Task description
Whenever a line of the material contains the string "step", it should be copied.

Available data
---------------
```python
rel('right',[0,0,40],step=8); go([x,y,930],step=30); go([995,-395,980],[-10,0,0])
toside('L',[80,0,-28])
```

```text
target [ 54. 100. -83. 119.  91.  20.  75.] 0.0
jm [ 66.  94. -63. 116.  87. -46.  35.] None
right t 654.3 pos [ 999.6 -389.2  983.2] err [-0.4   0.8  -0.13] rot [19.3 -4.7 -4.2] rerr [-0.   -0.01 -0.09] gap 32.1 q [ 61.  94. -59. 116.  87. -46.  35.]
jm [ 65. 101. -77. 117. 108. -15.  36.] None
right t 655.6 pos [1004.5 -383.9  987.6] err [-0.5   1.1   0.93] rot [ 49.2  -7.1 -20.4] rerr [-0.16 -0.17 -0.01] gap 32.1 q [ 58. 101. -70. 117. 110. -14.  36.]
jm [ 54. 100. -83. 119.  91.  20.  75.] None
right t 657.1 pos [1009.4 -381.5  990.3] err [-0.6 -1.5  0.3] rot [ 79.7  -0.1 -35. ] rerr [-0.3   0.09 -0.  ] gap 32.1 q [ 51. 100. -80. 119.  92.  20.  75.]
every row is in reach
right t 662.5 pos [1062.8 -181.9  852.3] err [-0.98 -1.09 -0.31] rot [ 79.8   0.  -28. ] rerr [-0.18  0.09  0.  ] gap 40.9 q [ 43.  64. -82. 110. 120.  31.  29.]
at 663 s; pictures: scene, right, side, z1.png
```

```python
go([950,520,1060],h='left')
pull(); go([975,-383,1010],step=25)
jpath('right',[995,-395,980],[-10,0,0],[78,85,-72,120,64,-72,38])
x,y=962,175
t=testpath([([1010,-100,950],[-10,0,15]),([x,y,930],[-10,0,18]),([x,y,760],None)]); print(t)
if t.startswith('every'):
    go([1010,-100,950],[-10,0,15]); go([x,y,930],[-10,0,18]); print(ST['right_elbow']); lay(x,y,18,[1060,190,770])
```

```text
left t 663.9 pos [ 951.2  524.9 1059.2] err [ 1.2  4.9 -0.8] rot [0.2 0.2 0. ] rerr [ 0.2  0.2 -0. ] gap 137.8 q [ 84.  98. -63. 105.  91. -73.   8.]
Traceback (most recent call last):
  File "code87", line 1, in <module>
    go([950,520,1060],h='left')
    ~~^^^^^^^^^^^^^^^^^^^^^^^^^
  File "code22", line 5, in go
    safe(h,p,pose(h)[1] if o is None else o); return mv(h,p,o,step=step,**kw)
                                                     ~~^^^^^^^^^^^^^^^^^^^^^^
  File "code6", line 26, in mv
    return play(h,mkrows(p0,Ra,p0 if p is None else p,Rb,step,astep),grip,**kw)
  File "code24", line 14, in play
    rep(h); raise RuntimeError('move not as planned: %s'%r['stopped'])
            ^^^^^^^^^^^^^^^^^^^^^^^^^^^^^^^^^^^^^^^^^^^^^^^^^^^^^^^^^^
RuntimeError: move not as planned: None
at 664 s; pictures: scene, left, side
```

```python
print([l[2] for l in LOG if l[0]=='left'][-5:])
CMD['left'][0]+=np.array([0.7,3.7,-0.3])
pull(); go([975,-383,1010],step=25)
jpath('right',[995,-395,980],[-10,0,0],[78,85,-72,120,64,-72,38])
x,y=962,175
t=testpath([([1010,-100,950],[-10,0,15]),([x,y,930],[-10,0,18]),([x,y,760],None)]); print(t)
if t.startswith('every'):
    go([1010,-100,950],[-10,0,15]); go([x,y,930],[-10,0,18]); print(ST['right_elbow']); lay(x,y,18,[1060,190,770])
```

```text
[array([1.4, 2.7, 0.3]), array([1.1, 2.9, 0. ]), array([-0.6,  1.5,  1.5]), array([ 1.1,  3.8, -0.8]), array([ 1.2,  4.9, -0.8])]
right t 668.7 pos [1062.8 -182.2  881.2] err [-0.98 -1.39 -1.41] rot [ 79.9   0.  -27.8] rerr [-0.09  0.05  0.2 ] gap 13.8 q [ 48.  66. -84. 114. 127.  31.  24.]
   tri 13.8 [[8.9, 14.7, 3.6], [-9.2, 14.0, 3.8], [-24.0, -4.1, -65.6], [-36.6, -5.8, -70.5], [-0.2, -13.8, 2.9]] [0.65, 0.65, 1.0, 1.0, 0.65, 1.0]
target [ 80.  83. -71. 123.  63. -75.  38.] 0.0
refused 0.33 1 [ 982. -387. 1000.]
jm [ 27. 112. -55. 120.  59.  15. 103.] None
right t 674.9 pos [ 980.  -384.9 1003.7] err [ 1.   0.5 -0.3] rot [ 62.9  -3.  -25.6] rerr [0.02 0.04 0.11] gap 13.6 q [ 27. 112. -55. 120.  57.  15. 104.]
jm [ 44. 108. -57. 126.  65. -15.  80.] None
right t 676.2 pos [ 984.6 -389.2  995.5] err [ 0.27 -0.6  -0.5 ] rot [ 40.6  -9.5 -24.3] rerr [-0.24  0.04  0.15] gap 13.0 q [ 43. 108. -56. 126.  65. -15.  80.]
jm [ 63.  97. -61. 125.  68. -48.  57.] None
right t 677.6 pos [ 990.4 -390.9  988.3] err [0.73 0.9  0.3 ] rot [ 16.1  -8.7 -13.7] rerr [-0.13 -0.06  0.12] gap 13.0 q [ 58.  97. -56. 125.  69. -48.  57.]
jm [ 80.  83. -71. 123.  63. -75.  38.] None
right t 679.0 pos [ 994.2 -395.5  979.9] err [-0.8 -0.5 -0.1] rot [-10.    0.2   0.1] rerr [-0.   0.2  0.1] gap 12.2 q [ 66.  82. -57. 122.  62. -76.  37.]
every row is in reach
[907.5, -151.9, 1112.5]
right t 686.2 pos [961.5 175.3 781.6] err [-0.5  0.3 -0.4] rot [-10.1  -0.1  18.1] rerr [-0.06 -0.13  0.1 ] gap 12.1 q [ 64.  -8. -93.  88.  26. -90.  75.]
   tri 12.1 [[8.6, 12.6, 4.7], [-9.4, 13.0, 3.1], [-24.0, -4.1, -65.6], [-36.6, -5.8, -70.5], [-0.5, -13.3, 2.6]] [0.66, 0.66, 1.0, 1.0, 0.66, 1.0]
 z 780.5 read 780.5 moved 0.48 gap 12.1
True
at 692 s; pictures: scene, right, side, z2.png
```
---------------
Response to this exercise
rel('right',[0,0,40],step=8); go([x,y,930],step=30); go([995,-395,980],[-10,0,0])
pull(); go([975,-383,1010],step=25)
    safe(h,p,pose(h)[1] if o is None else o); return mv(h,p,o,step=step,**kw)
    return play(h,mkrows(p0,Ra,p0 if p is None else p,Rb,step,astep),grip,**kw)
pull(); go([975,-383,1010],step=25)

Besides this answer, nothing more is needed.